Lui sbuffò ma tornò subito serio. «Forger, che diavolo ci fai qui?»
«Stavo facendo rifornimento di snack,» scrollò le spalle osservando i soccorritori. «Avevo comprato un croissant. Era davvero buono. Poi tu mi sei esploso accanto.»
«Io non - » iniziò lui, poi sorrise comunque. «Non ho scelto io di esplodere, idiota.»
«Ah sì? La bomba ha confermato la tua partecipazione al posto tuo?» Il sorriso di Damian svanì mentre gli occhi correvano verso il perimetro della piazza, dove la polizia stava delimitando l'area e i giornalisti sollevavano già le telecamere. La figura dell'uomo di governo gli si ricompose sulle spalle e la postura studiata e impeccabile tornò al suo posto. Anya la detestava. «Non farlo. Per cinque minuti puoi anche permetterti di essere una persona.»
«Lo sono, una persona, grazie tante.»
Intanto il personale sanitario caricava i feriti più gravi sulle barelle e la piazza cominciava lentamente a trasformarsi da scena del disastro a operazione di sgombero. Uno dei soccorritori toccò delicatamente la testa di Anya, controllando che la ragazza dai capelli rosa non stesse per crollare. «Da qui ci pensiamo noi. Hai finito.»
«Perfetto.» Anya espirò. «Adesso andrò a non immischiarmi da qualche altra parte.»
«Stai sanguinando, scema.» Damian indicò il suo avambraccio.
«Contengo diversi litri di sangue. Posso permettermi di perderne un po'.»
«Tu, ehm - mi hai salvato la vita.»
«Per favore.» L’espressione di Anya rimase completamente piatta. «Placcarti è un hobby. Salvarti è stato solo un effetto collaterale.» Notò i microfoni della stampa e individuò immediatamente una via di fuga per evitarli. Non aveva alcuna intenzione di diventare parte della narrazione. «Bene. Io torno a casa e questa è l'ultima volta che faccio una cosa del genere.»
«Aspetta! Noi - Anya - » La sua ritirata lo fece andare nel panico. «Per favore!»
«Adesso dici per favore. Interessante.» Anya inclinò appena il capo in un inchino teatrale. «Onorevole Desmond, mi devi un croissant. Uno perfetto, con tanto burro.»
«Ti comprerò una panetteria intera.»
«Dio, non farlo.» Per un attimo tornarono a essere due studenti nei corridoi pieni di uniformi, che battibeccavano a colpi di sarcasmo. «Vai in ospedale, Damian.»

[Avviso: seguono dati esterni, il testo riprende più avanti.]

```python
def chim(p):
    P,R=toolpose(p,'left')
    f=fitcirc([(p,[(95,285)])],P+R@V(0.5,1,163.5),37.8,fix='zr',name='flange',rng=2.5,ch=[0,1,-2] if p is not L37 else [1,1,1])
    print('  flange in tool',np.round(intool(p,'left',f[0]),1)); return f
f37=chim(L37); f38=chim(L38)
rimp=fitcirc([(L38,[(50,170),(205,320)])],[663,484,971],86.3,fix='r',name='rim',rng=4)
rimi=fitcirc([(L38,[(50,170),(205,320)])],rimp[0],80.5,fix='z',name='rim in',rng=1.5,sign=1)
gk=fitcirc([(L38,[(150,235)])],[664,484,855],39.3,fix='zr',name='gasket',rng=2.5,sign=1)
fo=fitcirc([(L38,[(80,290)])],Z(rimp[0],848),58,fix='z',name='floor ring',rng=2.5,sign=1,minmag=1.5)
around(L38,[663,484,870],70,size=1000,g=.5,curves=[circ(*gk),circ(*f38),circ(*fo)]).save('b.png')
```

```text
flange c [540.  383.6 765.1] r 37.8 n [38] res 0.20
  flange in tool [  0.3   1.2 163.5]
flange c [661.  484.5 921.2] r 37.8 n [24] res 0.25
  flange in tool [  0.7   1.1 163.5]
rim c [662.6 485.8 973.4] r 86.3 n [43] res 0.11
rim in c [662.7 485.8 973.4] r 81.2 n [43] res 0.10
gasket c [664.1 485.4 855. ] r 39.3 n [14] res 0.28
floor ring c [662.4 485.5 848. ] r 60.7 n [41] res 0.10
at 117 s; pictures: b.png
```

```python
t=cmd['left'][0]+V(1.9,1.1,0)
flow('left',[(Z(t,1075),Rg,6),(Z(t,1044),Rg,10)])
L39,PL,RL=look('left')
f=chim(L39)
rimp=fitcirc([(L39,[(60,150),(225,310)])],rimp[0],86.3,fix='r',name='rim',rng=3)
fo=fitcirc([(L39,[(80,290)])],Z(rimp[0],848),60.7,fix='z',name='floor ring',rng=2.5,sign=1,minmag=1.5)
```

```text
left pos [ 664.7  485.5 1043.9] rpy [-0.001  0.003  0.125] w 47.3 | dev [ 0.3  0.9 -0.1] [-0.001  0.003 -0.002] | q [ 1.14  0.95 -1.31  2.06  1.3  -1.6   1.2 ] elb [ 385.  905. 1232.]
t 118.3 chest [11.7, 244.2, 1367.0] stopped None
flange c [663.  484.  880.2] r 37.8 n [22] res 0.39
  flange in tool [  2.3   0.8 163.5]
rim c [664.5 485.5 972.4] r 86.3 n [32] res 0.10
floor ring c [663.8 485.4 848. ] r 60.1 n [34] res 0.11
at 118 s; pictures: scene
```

«Tu - tu non - sparirai, vero?»
«…Non se sali su quell'ambulanza. Non costringermi a placcarti di nuovo.»
«Potresti anche... chiedermelo, sai.»
«Ah. Ma allora dove sarebbe il divertimento?»
Damian annuì una sola volta e si allontanò. Lei rimase a guardarlo finché non lo vide salire sull'ambulanza. Solo allora permise finalmente al suo corpo di protestare. Con il ronzio sordo del post-esplosione ancora nelle orecchie, osservò le proprie mani e sentì tutto il peso di quella vita posarsi sulle spalle.
No. Questa volta no. Ho chiuso.
Profondamente irritata con il destino, il romanticismo e i croissants, si voltò appena in tempo per urlare contro un poliziotto che stava delimitando il perimetro nel modo sbagliato.